Practice — Samadhi (the 8th limb of yoga). Nirvikalpa samadhi (the highest). Resting in the "I am" without object.
Disorder — Existential boredom even in pleasure. Inability to relax. Loss of capacity for natural bliss.
"He realised: Bliss is Brahman. For from bliss are born all these beings. Born, they live by bliss. Departing, they enter into bliss." (Taittiriya 3.6.1)
The 3 bodies + the 3 avasthas
The 5 koshas group into 3 bodies (sharira), and the 3 bodies operate in 3 states of consciousness (avastha) — waking, dreaming, deep sleep.
Sthula sharira · स्थूल शरीर (Gross body) — Contains Annamaya kosha. Avastha: Jagrat (waking state). The physical body — visible to others, dies at end of life.
Sukshma sharira · सूक्ष्म शरीर (Subtle body) — Contains Pranamaya + Manomaya + Vijnanamaya koshas. Avastha: Svapna (dream state). The subtle body carries the soul from one birth to the next. Dies at moksha alone — not at physical death.
Karana sharira · कारण शरीर (Causal body) — Contains Anandamaya kosha + the seed-impressions of all karma (samskaras + vasanas). Avastha: Sushupti (deep sleep). The seed of all future lives. Dies only at videhamukti.
Turiya — the 4th state
Turiya (literally "the fourth") — pure consciousness behind / beyond the 3 avasthas. Not a state in the same sense — it underlies all 3 states. It is what witnesses waking, dreaming, deep sleep. The Mandukya Upanishad describes it as "shantam, shivam, advaitam" — peaceful, auspicious, non-dual.
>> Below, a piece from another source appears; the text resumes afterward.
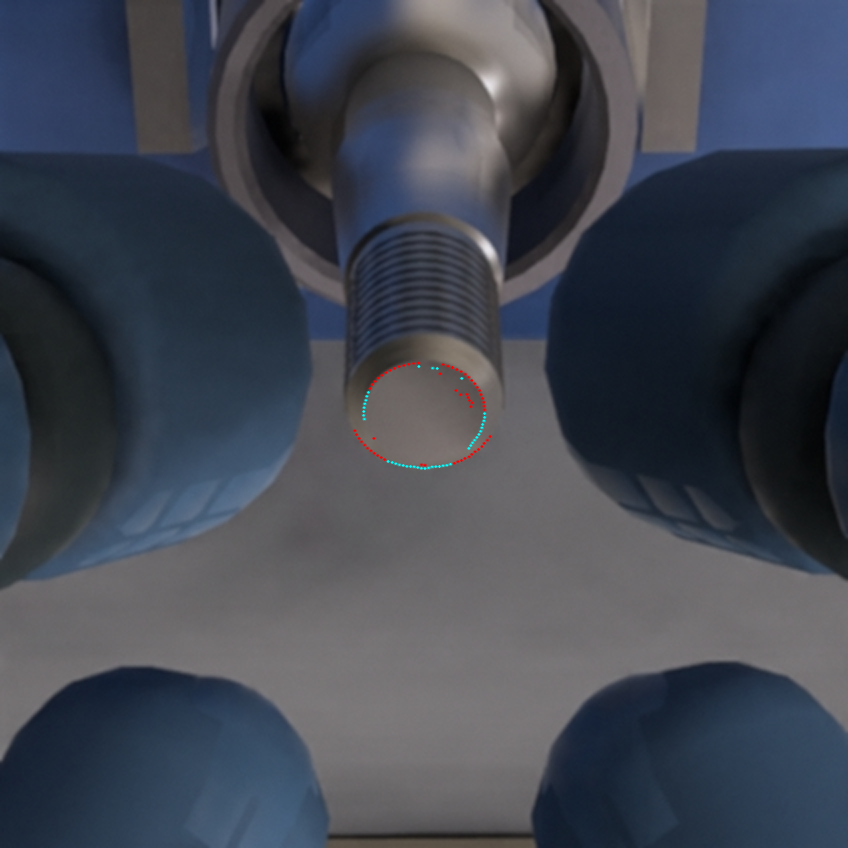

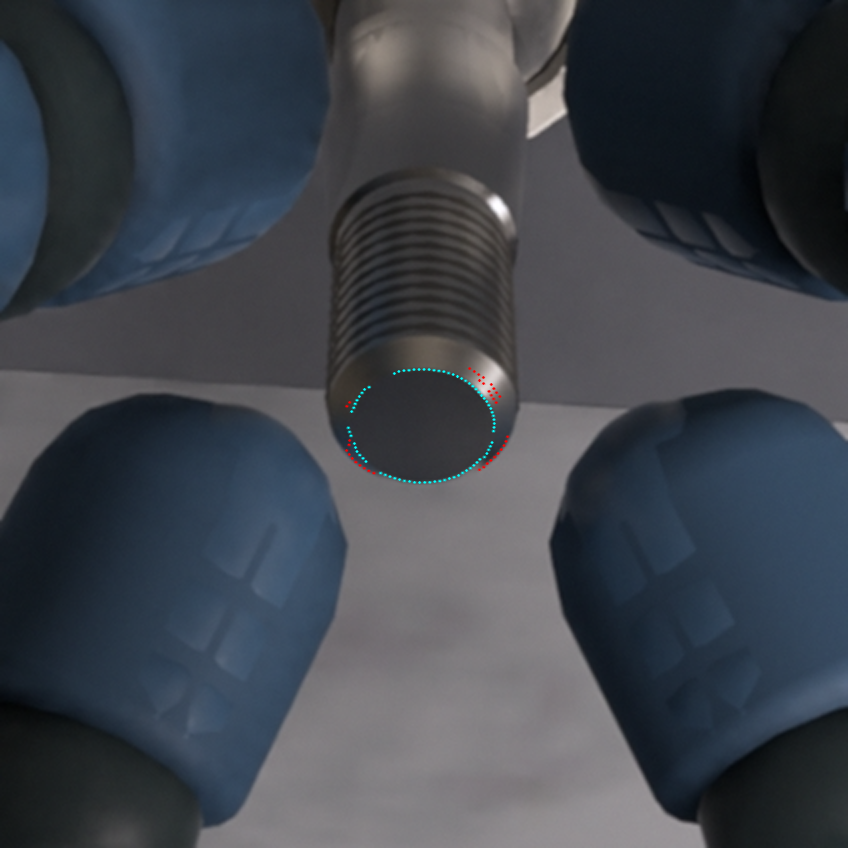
Realisation — Recognised in samadhi. Made permanent in sahaja samadhi. The jivanmukta lives in turiya 24/7 — while the body experiences waking/dreaming/sleeping in succession.
Practical use — The koshas-map is a meditative tool. Sitting quietly, peel back identification one kosha at a time: "I am not just this body (annamaya)... I am not just this breath (pranamaya)... I am not just this mind (manomaya)..." until pure awareness alone remains.